Shaili a réussi à s'enfuir du #Bataclan, en enclanchant le "mode auto". Elle a couru malgré "ses poumons de fumeuse" et la certitude qu'elle allait prendre une balle dans le dos.
"Pour moi, le #13Novembre, je suis morte", lance Shaili.
"L'intérieur de ma tête c'était devenu le théâtre de cette soirée qui se reproduisait en boucle". A l'époque, Shaili n'a pas encore de prise en charge psychologique et boit de l'alcool pour "faire tampon".

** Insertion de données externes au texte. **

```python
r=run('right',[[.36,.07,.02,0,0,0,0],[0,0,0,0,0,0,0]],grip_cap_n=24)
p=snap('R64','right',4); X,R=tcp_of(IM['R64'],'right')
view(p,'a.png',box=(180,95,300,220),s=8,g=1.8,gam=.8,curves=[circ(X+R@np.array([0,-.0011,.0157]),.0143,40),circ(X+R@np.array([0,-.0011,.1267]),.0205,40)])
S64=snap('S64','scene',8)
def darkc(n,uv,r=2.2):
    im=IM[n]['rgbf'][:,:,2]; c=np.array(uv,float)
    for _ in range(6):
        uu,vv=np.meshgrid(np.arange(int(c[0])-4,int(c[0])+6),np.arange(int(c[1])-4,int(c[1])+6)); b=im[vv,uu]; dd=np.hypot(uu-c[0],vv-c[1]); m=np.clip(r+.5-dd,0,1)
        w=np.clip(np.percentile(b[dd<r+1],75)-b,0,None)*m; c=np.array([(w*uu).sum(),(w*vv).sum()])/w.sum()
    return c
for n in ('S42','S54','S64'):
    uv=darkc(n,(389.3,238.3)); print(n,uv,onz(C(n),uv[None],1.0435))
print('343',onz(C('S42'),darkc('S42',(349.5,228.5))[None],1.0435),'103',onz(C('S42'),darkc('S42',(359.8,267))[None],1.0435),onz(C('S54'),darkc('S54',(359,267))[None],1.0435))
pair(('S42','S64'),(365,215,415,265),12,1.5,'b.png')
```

Shaili raconte aussi qu'elle perdu ses amis, qui lui ont tourné le dos. "C'était aussi des gamins de 18 ans et ils n'avaient peut être pas la maturité et les outils pour réagir", rationnalise-t-elle à la barre.
Shaili raconte la difficile "rupture" avec son "amoureux" de l'époque.
Shaili a laissé une part d'elle au #Bataclan : "Je ne ferai jamais le deuil de ma vie d'avant (...) Pour moi, je ne suis pas en vie. Ma vie, ils l'ont tuée."
Peu après l'attaque, Shaili voulait retrouver sa vie d'avant, estimant ne pas être sortie du #Bataclan "pour rester dans les limbes dans lesquelles [elle est] plongée depuis six ans"
"Il y a six ans, [s]a vie était naissante", mais aujourd'hui, Shaili décrit une vie à l'arrêt et "sans amis". "J'ai aucune perspective d'un avenir meilleur pour l'instant."
"Je ne suis pas en vie, je respire, c'est tout". Shaili a désormais "25 ans, non 24", elle se dit "suicidaire" et sans "outils pour se reconstruire".
Shaili s'adresse aux accusés qu'elle qualifie de "sociopathes". "Pour eux, c'est nous les fous, et ils doivent prendre leur pied en écoutant les dégâts qu'ils ont causés."
Shaili espère notamment que le procès du #13Novembre lui permettra de "reconstruire [s]a mémoire".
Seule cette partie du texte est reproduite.